Working Educators cut its teeth on standardized testing opt-out campaigns. We learned that when systems are flawed, educators have both the right and the responsibility to push back. That experience shapes how we approach AI detection today: not as opponents of accountability, but as advocates for fair processes.
Every AI detection tool generates false positives. When it happens to your student, here's what to do.
Before the Flag: Build Your Foundation
The best time to prepare for a false positive is before it happens. These practices protect both you and your students:
Collect baseline writing samples
Have students write in class during the first week of the term, without AI access. Keep these samples. They're your evidence of what the student's voice actually sounds like.
Require process documentation
Ask students to submit notes, outlines, or drafts with major assignments. A student who can show their thinking process has evidence of authentic work.
Know your tool's limitations
Read the fine print on whatever detection tool your school uses. Most explicitly state they should not be used as sole evidence. That statement matters if you need to appeal.
When a Student Is Flagged
Step 1: Don't Jump to Conclusions
A high AI detection score is not proof of cheating. It's a signal that the tool's algorithm detected patterns it associates with AI generation.

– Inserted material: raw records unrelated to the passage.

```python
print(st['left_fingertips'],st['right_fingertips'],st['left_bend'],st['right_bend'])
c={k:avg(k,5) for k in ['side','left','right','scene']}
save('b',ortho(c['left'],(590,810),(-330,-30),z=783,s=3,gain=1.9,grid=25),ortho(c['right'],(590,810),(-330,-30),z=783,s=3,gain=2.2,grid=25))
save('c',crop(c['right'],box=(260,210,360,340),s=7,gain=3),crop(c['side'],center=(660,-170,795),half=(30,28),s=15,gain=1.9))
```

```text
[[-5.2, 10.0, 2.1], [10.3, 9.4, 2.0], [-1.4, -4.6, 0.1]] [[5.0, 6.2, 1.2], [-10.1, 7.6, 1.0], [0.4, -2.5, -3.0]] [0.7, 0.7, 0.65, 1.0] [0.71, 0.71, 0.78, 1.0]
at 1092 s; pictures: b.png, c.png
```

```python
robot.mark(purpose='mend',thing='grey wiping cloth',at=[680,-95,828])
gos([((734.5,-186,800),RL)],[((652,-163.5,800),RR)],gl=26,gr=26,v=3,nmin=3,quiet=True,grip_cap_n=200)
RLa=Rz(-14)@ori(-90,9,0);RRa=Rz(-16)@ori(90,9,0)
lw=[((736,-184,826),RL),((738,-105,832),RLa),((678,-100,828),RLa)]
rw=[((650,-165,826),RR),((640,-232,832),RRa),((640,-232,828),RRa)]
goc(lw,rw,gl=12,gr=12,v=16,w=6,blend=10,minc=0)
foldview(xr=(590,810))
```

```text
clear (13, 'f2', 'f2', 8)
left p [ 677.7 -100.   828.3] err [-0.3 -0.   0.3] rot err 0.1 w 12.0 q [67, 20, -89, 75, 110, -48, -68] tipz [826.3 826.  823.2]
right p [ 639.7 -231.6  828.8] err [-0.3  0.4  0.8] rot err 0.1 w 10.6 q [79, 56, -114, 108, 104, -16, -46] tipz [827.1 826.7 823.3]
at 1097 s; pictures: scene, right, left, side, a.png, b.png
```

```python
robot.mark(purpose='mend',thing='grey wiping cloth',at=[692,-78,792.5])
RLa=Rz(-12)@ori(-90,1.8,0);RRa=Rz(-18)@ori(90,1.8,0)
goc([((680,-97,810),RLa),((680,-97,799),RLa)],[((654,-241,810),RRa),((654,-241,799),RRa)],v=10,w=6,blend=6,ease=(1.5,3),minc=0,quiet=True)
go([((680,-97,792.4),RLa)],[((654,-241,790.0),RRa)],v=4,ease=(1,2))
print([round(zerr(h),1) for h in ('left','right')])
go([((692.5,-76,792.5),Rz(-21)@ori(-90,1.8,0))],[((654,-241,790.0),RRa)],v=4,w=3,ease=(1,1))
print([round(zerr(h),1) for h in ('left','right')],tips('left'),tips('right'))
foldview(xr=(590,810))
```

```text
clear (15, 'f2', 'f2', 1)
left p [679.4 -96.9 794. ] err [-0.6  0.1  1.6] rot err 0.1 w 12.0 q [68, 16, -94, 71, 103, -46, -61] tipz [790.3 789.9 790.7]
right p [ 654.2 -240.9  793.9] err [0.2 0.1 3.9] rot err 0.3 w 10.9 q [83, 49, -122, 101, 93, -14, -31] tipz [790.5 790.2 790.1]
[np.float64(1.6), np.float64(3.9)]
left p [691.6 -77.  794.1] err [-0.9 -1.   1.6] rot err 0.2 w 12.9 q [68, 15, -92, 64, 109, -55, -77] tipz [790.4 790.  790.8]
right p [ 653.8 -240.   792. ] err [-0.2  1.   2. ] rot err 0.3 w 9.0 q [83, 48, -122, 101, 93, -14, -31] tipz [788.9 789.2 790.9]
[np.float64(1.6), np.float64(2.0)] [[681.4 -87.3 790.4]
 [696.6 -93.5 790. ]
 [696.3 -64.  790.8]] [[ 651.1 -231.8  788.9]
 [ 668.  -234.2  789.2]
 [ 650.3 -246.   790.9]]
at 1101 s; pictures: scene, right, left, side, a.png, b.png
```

Those patterns can appear in:
- Writing by non-native English speakers
- Heavily edited or polished work
- Writing that follows academic formulas closely
- Work produced with accessibility tools
- Content on topics heavily covered in AI training data
Before taking any action, ask yourself: What do I actually know about how this student writes?
Step 2: Have a Conversation First
Talk to the student before making any accusations. This is both good pedagogy and legal protection.
Questions to Ask
- "Walk me through how you wrote this paper."
- "What was your thesis and how did you arrive at it?"
- "Tell me about this section — why did you structure it this way?"
- "What sources did you find most useful? What did you learn from them?"
- "Was there anything about this assignment that was particularly hard?"
A student who wrote their own work can discuss it. They remember their struggles and choices. A student who submitted AI output often can't explain the thinking behind specific decisions.
Step 3: Gather Corroborating Evidence
If you're convinced the student did write their own work:
- Compare the flagged paper to their baseline writing samples
- Note consistencies in voice, errors, or writing habits
- Document the conversation you had with the student
- Check if they submitted process documentation (drafts, notes)
- Consider their classroom participation — does this paper reflect ideas they've expressed verbally?
If you're convinced the student did use AI inappropriately:
- Document the detection results (screenshot, save report)
- Document the conversation and what raised concerns
- Follow your school's academic integrity process
- Ensure the student has the opportunity to respond
Appealing a False Positive
If your school or district has made an AI detection finding you believe is wrong, here's how to push back:
Know the Policy
Most schools haven't updated academic integrity policies to address AI detection specifically. Look for language about:
- What counts as sufficient evidence for academic integrity violations
- Student rights to appeal or respond to accusations
- Whether detection tools are explicitly addressed (and how)
If the policy is vague, that ambiguity can work in the student's favor.
Document Everything
Your documentation should include:
- The detection score and full report
- Baseline writing samples for comparison
- Any process documentation (drafts, notes, outlines)
- Summary of your conversation with the student
- Your professional assessment of the student's work and capabilities
- Research on false positive rates for the tool used
- If applicable: the student's ESL status or use of accessibility tools
Use the Vendor's Own Language
Every major AI detection tool includes disclaimers. Turnitin's documentation states scores should "inform" not "replace" educator judgment. GPTZero says its results are "not definitive." These statements matter in appeals.
Quote the tool's own limitations. Ask whether the school is using the tool in ways the vendor itself says are inappropriate.
Escalate If Necessary
If internal appeals fail and you believe a student is being treated unjustly:
- Contact your union representative (if applicable)
- Request the appeal be heard by someone outside the department
- Ask whether the school has consulted legal counsel on AI detection standards
- For serious cases involving ESL students or students of color, civil rights implications may apply
The Bigger Picture
Pushing back on false positives isn't just about individual cases. It's about:
- Establishing precedent. When teachers successfully challenge false positives, it creates institutional knowledge about detection limitations.
- Protecting vulnerable students. ESL students and students from marginalized communities are disproportionately flagged. Challenging errors is equity work.
- Improving policy. Schools that see repeated false positives may revise their approach to detection.
- Maintaining trust. Students who see teachers defending them against algorithmic errors learn that adults will fight for fairness.
Working Educators has a long history of pushing back against flawed systems. We did it with standardized testing. We're doing it now with AI detection. The tools change; the work of advocating for students doesn't.